How the anti-Markovnikov addition law works and examples

• Free radical addition is the most common type of anti-Markovnikov addition mechanism. This type of mechanism only applies to HBr (not HCl or HI) containing hydrogen peroxide (H2O2) or benzoyl peroxide (C14H10O4). Peroxide is an integral part. It acts as a catalyst for the decomposition of HBr into Br and H radicals (species with an unpaired electron are called radicals).

• Br was added to the 1° carbanion for stability.

• The 2° carbanion reacts with another HBr molecule to form the main product

• The Br (bromine) radical attacks the alkene first. The carbon radicals thus formed attack less substituted carbons as more substituted carbons become more stable. The carbon radical then attacks the hydrogen of the other HBr (hydrogen bromide) molecule, releasing the other Br (bromine) radical, thus allowing the reaction to proceed.

Anti Markovnikov Halogenation

Halogenation of alkanes refers to the addition of halogen to the C=C double bond of an alkane. Anti-Markovnikov halogenation is the free radical reaction of hydrogen bromide to alkenes.

In the Markovnikov addition of HBr (hydrogen bromide) to propene, H (hydrogen) is added to the C atom and more H atoms are added. The obtained product is 2-bromopropane.

In the presence of peroxides, H is added to C atoms with a small number of H atoms. This refers to the addition of the anti-Markovnikov. The obtained product is 1-bromopropane.

The reason for the addition of the anti-Markovnikov is that it is the Br (bromine) atom that attacks the alkene. It attacks the C (carbon) atom that has the most H (hydrogen) atom. Therefore, H is added to C atoms with fewer H atoms.

Anti-Markovnikov Rule

The anti-Markovnikov law speaks of geochemistry in which substituents attach to less carbon substituents rather than more carbon substituents. One of these processes is very unusual because the carbocations usually formed during alkene or alkyne reactions have a greater affinity for substituted carbons. This is because many combinations and derivatives are possible, making the carbohydrate more stable.

Morris Selig Karasch first described this process in his 1933 paper, "Addition of Hydrogen Bromide to Allyl Bromide." Free radicals are chemicals with unpaired electrons. Here, the resulting carbon is formed based on more carbon substitutes. Examples of anti-Markovnikov rules are primary (least substituted) carbons, secondary (moderately substituted) carbons, and tertiary (most substituted) carbons.

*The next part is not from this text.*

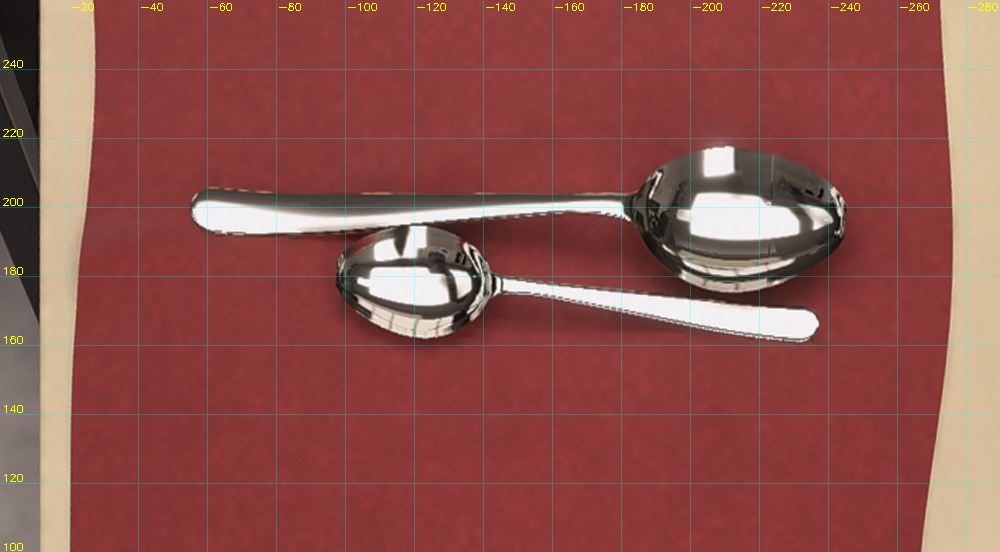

Anti-Markovnikov radical addition of haloalkanes occurs only on HBr and requires the presence of hydrogen peroxide (H2O2). Hydrogen peroxide is essential to this process because it is the chemical that initiates the chain reaction in the initiation step. HI (hydrogen iodide) and HCl (hydrochloric acid) cannot be used for radical reactions. In those radical reactions, one of the steps in the radical reaction is exothermic, meaning that the reaction is unfavorable, as recalled from Chem 118A.

To illustrate the anti-Markovnikov law in geochemistry, let us use 2-methylpropene as the following example-

• Start the procedure:

Hydrogen peroxide is an unstable molecule. Upon exposure to sunlight or heat, two OH free radicals are formed. These OH radicals migrate and attack HBr, which takes up hydrogen and produces bromine radicals. Hydrogen radicals do not form because they only have one electron and appear to be very unstable. Therefore, bromine radicals are easily formed and become more stable.

• Propagation methods:

The bromine radical moves forward and attacks the less substituted carbon of the alkene. This is because the carbon radical is formed after the bromine radical attacks the alkene. Carbon radicals are very stable when they rely on more substituted carbons via hyperconjugation and induction. It forms a radical bond at the highly substituted carbon and bromine with the less substituted carbon. Once the carbon radical is formed, it moves and attacks the HBr hydrogen to form the bromine radical again.

• Termination method:

There is also a cancellation method. However, we are not concerned with the termination steps, since they simply combine radicals to produce a waste product. Like, when two bromine radicals combine to form bromine. Addition of bromine radical to alkenes by this radical addition reaction continues until all alkenes are converted to bromoalkanes. And it takes a bit more time to complete this process.